Epidermis

I got a tip that skins are a very important thing to render properly. THE method to solve rendering through semi-solid objects such as skin, leaves etc. is called subsurface scattering, which can be seen here http://en.wikipedia.org/wiki/Subsurface_scattering.

The only problem with the general and near-perfect method of rendering skins using subsurface scattering is that one needs to perform light-operations per each light source. This means deferred rendering is out the window, which is bad! So, there is method, called SSSS or Screen-Space Subsurface Scattering, which has seen use in engines such as in the Unreal 3 engine.

Our graphics artist, Samuel, thought it would be a very nice addition to Nebula if I were to add this algorithm in order to render skins properly. Here is the result:

facenosss

No Screen-Space Subsurface Scattering

facesss

With Screen-Space Subsurface Scattering

I accomplished this by adding a new MRT, which renders Absorption color, Scatter color and binary mask which masks out the area where the SSS should take place. We need to mask out the rest because we are working with this in screen-space, and must therefore be very careful exactly what we apply our algorithm too, so that ordinary static objects don’t get this effect.

The algorithm itself is simply a horizontal and vertical bloom, where the light is blurred instead of the color depending on the depth of nearby pixels. This, combined with a Gaussian distribution which ‘favors’ reddish hues gives the effect that skin appear more life-like since it simulates light being spread under the surface of the skin.
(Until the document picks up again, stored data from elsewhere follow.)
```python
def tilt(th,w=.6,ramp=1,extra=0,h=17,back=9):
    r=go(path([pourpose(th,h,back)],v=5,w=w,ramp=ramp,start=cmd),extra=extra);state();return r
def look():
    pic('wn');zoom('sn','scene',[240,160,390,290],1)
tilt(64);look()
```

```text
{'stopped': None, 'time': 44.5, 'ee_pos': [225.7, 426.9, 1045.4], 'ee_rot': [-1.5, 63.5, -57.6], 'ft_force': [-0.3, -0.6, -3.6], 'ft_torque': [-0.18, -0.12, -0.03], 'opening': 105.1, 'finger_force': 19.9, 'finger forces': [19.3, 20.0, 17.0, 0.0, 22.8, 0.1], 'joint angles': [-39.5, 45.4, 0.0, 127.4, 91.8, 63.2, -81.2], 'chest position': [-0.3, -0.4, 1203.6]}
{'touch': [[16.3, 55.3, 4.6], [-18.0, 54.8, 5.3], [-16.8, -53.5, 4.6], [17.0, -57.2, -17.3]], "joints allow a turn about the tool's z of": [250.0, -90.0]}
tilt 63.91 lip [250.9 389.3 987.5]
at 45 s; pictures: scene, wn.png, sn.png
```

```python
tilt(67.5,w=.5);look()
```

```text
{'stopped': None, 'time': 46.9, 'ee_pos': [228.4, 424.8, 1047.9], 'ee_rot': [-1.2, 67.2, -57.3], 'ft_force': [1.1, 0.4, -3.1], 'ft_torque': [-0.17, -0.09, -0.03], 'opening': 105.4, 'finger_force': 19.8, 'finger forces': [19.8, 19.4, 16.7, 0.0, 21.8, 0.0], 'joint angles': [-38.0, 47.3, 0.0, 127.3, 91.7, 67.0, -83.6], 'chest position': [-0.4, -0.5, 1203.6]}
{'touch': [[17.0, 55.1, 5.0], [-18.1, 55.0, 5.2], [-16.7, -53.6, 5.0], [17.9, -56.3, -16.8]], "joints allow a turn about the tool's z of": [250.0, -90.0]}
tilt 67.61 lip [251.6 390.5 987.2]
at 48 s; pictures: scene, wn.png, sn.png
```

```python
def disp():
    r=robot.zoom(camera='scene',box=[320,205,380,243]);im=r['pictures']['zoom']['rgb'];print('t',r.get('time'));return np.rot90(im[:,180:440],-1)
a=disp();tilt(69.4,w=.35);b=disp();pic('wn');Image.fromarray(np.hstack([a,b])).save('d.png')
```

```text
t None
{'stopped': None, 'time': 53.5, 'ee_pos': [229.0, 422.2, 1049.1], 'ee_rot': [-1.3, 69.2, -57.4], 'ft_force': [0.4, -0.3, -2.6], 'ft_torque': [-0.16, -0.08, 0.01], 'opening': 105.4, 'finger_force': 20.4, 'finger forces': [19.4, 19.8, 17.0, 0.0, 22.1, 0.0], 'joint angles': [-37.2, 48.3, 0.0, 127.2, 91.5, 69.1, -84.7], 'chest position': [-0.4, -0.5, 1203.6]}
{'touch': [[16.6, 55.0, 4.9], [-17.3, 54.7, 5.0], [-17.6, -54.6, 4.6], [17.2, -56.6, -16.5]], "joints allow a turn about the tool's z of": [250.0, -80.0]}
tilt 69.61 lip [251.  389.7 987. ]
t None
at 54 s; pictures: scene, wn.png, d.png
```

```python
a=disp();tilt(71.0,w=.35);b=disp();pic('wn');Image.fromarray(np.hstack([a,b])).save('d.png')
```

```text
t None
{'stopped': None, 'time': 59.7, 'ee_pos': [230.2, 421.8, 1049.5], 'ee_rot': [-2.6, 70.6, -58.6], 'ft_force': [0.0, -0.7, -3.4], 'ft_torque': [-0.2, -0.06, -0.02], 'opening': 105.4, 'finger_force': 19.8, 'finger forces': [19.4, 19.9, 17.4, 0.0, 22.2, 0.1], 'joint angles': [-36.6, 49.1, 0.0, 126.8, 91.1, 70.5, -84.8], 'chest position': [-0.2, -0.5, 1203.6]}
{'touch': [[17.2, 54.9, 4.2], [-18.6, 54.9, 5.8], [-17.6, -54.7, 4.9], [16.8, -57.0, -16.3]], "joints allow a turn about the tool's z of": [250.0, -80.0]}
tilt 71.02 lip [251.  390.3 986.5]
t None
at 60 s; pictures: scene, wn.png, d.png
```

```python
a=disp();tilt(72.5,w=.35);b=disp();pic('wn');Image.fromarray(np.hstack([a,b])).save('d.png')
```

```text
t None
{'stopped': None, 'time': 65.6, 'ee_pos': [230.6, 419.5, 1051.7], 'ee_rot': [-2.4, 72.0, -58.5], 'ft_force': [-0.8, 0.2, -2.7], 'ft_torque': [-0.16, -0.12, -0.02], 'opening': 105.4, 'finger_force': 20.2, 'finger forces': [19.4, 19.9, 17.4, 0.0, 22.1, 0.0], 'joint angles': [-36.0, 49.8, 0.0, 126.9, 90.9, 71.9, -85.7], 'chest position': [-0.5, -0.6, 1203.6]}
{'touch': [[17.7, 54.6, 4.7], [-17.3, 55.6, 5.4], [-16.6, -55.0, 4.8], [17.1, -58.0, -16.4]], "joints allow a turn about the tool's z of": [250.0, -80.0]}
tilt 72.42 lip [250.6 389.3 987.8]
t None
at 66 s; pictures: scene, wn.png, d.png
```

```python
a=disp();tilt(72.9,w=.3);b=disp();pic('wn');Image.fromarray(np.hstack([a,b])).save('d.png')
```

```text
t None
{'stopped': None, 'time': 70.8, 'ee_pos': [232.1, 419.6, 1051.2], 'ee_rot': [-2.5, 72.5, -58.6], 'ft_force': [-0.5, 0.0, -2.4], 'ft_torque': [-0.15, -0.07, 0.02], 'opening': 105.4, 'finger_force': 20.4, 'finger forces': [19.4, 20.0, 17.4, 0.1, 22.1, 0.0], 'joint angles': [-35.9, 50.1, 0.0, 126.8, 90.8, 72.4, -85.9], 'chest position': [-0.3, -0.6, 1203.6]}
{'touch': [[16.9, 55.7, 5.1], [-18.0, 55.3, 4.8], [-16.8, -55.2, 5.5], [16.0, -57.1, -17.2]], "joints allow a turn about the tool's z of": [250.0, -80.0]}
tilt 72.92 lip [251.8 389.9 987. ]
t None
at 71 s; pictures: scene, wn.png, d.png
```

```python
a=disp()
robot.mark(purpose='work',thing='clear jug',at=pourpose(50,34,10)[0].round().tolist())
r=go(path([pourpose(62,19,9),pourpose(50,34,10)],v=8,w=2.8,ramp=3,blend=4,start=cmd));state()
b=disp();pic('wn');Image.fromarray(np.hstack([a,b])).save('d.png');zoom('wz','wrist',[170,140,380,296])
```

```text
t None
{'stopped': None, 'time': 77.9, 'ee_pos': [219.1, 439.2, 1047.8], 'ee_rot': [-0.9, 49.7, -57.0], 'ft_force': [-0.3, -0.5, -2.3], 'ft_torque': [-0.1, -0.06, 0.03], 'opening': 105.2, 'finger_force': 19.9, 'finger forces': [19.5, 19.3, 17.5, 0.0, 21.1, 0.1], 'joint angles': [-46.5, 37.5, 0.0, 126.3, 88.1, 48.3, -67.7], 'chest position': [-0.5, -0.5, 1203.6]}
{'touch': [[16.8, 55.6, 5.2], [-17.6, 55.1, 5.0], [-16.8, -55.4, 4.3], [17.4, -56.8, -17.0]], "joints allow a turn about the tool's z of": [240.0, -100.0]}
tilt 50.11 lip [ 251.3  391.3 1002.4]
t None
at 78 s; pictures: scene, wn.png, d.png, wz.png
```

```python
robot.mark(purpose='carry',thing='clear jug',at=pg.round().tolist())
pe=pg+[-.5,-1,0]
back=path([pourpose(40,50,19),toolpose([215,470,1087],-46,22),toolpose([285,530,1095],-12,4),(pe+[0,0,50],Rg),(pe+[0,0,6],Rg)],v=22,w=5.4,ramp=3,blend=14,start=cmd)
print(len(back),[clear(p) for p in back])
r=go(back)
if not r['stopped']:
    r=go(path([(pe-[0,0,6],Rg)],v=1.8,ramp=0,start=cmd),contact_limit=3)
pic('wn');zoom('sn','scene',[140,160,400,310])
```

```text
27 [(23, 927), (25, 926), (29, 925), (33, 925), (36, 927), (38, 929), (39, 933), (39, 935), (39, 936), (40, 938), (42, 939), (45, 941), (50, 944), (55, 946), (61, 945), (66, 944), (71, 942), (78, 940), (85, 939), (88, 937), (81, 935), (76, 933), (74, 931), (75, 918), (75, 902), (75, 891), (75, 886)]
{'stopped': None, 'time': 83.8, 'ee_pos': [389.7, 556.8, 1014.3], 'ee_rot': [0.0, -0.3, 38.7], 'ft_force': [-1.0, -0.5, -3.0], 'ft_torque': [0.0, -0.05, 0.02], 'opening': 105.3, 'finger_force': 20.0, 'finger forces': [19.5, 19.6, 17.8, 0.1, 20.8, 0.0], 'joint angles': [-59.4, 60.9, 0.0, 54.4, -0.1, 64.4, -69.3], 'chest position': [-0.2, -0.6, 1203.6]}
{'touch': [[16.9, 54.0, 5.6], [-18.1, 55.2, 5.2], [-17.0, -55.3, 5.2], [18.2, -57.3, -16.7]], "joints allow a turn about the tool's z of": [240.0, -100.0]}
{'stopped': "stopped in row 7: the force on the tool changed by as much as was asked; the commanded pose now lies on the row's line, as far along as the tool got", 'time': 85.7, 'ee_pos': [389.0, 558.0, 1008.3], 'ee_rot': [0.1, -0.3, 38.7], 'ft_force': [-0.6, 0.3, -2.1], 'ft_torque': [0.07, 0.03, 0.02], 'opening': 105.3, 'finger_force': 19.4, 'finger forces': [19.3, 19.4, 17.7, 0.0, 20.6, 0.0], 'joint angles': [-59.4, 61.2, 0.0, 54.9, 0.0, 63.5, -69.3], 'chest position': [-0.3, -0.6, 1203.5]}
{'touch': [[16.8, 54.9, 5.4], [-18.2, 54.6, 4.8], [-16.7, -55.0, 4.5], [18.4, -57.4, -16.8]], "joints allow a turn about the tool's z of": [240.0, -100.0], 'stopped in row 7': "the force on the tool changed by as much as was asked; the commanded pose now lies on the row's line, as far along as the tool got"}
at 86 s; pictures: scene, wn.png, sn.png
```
The exact implementation in Nebula uses two passes. One pass is the standard boring old skinning pass, which calculates lighting, albedo, emissive and specularity. Then, we render all geometry which uses the SSS process, and while doing so we render out the absorption map and scatter map. Also, we render a small data buffer, which holds our variables, such as SSS width, SSS strength, and the SSS correction factor, as well as a bit which tells us if a certain pixel should be SSS:ed or not. Then we apply our screen-space post effect which runs the actual algorithm, performing the above seen image. This means that we can perform per-object settings for the SSS, while still rendering the result in screen-space. I also fixed a minor glitch with the original implementation, which gave artifacts when the edges of the screen cut a subsurfaced area by using the mirror address mode for the sampler, which means that pixels along the border of the screen wont suffer from wrapping samples, which in turn removes the artifact.

The red rectangle shows an artifact which occurs when using a wrap address mode

The red rectangle shows an artifact which occurs when using a wrap address mode

I also applied the same technique to the HBAO shader, seeing as it previously suffered from the same problem with artifacts along the screen borders.